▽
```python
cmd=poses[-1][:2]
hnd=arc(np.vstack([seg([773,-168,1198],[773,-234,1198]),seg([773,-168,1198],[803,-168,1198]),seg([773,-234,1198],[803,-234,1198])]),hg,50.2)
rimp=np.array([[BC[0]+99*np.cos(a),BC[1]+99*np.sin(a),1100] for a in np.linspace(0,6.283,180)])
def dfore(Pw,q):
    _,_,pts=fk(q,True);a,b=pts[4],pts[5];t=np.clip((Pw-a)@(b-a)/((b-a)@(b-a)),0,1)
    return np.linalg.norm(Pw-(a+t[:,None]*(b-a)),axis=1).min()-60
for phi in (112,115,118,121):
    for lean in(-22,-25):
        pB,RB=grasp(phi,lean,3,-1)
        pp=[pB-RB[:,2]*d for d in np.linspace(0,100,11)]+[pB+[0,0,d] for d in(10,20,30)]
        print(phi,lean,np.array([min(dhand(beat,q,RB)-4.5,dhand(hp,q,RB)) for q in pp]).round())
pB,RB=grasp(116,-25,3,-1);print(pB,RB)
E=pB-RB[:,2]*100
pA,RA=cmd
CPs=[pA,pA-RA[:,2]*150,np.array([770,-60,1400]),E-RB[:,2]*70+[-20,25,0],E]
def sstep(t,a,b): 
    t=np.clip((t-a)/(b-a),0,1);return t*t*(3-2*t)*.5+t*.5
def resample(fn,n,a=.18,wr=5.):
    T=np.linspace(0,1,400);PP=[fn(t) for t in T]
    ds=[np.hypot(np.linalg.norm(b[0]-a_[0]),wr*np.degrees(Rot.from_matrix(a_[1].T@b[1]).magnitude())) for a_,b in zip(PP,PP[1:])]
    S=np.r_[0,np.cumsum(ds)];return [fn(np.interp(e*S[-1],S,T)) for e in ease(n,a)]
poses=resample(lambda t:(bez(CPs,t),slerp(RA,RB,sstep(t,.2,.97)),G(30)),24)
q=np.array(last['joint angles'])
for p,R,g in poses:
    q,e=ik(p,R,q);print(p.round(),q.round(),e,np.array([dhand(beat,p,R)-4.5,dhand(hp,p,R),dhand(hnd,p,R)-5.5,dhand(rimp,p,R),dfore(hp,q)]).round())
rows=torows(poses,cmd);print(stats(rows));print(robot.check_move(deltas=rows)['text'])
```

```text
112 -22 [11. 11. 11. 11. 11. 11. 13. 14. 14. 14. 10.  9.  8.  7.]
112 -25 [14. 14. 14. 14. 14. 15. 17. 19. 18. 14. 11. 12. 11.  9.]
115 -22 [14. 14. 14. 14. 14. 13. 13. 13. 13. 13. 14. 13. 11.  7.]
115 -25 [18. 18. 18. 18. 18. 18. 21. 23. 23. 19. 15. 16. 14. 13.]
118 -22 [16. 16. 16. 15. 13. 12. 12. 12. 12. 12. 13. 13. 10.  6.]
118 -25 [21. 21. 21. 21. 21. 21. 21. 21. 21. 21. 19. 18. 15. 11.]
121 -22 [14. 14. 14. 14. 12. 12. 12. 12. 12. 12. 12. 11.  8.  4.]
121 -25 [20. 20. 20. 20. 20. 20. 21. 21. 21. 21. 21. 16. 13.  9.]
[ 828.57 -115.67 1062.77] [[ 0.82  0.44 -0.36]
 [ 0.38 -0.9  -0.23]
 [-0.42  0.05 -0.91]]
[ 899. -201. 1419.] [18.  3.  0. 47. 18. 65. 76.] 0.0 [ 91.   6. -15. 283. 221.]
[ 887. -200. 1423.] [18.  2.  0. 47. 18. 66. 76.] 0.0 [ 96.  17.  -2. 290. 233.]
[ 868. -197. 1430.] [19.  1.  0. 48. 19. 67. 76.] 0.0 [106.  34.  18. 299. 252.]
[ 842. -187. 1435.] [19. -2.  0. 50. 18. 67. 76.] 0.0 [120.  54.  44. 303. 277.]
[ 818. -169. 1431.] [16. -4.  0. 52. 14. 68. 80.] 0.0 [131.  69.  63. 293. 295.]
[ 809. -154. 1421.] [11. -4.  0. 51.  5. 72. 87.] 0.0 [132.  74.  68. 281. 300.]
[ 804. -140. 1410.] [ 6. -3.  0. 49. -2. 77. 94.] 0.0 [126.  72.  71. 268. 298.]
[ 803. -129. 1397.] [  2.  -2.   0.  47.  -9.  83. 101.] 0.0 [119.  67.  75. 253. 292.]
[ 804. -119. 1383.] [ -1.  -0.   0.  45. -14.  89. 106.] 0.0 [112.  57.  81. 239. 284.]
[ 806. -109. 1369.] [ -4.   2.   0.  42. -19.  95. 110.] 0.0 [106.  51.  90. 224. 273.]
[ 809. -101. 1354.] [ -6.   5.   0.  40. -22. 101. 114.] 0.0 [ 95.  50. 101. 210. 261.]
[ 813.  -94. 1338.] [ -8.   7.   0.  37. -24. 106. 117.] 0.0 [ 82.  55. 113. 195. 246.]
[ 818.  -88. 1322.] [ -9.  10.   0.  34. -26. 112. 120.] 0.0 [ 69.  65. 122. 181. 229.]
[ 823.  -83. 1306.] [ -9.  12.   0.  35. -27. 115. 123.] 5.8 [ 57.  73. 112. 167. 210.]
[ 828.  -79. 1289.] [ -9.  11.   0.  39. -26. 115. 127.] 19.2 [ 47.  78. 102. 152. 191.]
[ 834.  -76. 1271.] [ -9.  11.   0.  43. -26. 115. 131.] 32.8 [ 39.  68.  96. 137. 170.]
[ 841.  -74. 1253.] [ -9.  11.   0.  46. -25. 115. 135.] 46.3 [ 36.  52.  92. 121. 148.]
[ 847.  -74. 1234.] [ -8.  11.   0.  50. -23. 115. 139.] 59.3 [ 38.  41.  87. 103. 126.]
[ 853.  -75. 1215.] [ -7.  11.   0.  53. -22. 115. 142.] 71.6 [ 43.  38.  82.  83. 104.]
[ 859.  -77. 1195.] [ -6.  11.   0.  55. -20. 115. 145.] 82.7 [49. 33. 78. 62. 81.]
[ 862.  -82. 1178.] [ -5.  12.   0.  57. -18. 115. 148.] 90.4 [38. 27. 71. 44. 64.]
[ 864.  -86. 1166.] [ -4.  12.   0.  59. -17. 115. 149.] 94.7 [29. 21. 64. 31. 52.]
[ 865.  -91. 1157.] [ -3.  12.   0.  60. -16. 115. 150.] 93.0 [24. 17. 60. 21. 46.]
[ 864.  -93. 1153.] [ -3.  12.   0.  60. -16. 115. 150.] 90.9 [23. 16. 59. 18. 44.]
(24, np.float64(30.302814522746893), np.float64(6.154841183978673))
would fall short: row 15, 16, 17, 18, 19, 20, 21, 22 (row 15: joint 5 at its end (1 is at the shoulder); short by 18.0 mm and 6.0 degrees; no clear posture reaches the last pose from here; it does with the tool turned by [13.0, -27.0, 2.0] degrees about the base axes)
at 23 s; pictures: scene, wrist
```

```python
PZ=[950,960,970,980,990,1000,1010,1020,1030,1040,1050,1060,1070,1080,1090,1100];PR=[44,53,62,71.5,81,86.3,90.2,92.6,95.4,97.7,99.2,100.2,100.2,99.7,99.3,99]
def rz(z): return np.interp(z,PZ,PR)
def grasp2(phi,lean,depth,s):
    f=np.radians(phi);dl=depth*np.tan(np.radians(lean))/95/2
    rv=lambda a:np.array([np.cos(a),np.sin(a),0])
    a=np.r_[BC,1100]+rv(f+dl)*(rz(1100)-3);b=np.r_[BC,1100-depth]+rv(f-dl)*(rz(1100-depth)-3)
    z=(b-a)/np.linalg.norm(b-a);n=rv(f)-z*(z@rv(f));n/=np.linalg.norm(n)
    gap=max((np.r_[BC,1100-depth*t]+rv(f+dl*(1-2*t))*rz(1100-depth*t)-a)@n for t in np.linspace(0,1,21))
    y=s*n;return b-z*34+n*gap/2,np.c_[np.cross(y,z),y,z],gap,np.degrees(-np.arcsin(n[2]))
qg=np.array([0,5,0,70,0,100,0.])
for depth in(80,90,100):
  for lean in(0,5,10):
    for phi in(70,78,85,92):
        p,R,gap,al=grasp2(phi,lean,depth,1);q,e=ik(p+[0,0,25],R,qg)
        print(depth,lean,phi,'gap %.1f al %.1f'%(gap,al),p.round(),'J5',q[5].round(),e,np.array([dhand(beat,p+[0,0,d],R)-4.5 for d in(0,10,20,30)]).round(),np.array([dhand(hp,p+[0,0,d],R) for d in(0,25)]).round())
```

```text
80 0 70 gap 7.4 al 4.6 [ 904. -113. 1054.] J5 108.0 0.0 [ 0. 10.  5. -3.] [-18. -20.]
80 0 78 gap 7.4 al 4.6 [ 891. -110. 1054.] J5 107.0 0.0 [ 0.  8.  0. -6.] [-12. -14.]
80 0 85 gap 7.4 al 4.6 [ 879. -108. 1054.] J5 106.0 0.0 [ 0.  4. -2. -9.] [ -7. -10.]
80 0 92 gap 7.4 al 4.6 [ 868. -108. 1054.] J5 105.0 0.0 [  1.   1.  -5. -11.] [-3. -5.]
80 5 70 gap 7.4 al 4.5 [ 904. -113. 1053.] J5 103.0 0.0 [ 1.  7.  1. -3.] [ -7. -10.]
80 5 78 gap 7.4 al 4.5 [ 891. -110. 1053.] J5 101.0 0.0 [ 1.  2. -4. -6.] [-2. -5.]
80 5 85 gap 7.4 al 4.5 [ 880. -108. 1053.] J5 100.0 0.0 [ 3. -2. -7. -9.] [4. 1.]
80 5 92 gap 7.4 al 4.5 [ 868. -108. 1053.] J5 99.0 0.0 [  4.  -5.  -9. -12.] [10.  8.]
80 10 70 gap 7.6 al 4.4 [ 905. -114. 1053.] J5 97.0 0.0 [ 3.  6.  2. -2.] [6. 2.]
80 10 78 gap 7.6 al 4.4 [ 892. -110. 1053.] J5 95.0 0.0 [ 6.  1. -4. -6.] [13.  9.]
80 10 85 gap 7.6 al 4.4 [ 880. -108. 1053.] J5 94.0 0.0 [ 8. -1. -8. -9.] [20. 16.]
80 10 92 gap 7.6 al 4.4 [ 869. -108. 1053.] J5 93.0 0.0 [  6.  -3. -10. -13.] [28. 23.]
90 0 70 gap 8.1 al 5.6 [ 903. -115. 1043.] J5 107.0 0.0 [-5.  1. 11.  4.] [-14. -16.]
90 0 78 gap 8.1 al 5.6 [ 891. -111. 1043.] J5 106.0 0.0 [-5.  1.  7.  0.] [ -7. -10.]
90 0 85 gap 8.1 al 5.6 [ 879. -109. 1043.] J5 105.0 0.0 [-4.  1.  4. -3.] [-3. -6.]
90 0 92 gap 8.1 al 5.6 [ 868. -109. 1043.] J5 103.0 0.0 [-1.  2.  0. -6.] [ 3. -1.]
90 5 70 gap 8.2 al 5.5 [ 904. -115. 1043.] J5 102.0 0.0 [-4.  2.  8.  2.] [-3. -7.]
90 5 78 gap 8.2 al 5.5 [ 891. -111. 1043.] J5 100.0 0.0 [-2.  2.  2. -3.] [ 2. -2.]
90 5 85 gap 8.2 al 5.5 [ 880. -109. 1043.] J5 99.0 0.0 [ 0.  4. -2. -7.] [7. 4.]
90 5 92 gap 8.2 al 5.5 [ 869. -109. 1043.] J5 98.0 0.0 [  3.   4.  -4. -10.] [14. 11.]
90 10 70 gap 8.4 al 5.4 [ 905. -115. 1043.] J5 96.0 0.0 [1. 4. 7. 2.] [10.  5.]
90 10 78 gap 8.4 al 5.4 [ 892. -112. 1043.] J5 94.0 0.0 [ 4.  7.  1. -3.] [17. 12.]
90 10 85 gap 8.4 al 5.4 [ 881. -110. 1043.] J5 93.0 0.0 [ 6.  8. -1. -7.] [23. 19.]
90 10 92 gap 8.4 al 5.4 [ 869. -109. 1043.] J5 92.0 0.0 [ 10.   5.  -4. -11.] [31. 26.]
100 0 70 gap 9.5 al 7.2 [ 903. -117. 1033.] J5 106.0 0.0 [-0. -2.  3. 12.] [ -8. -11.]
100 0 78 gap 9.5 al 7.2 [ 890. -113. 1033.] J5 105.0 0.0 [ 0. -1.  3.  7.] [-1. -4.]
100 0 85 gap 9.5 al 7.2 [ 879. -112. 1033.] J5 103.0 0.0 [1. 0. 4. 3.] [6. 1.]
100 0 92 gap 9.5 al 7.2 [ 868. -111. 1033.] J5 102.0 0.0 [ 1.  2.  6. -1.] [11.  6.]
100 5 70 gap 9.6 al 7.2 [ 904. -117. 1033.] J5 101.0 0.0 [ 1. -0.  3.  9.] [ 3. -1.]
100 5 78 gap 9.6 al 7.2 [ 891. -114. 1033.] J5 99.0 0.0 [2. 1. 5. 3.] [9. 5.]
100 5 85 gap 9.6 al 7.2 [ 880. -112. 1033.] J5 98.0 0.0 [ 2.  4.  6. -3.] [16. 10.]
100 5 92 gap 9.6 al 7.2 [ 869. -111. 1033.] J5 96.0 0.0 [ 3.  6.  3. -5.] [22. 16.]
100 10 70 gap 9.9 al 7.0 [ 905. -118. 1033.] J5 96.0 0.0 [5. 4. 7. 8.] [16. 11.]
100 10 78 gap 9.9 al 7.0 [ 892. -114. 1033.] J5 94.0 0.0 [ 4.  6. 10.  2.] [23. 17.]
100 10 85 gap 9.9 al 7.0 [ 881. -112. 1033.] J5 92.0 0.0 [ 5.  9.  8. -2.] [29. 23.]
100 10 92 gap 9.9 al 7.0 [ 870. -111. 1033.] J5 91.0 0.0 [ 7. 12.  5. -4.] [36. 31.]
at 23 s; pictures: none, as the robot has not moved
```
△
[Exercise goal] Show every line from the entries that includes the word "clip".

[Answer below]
    _,_,pts=fk(q,True);a,b=pts[4],pts[5];t=np.clip((Pw-a)@(b-a)/((b-a)@(b-a)),0,1)
    t=np.clip((t-a)/(b-a),0,1);return t*t*(3-2*t)*.5+t*.5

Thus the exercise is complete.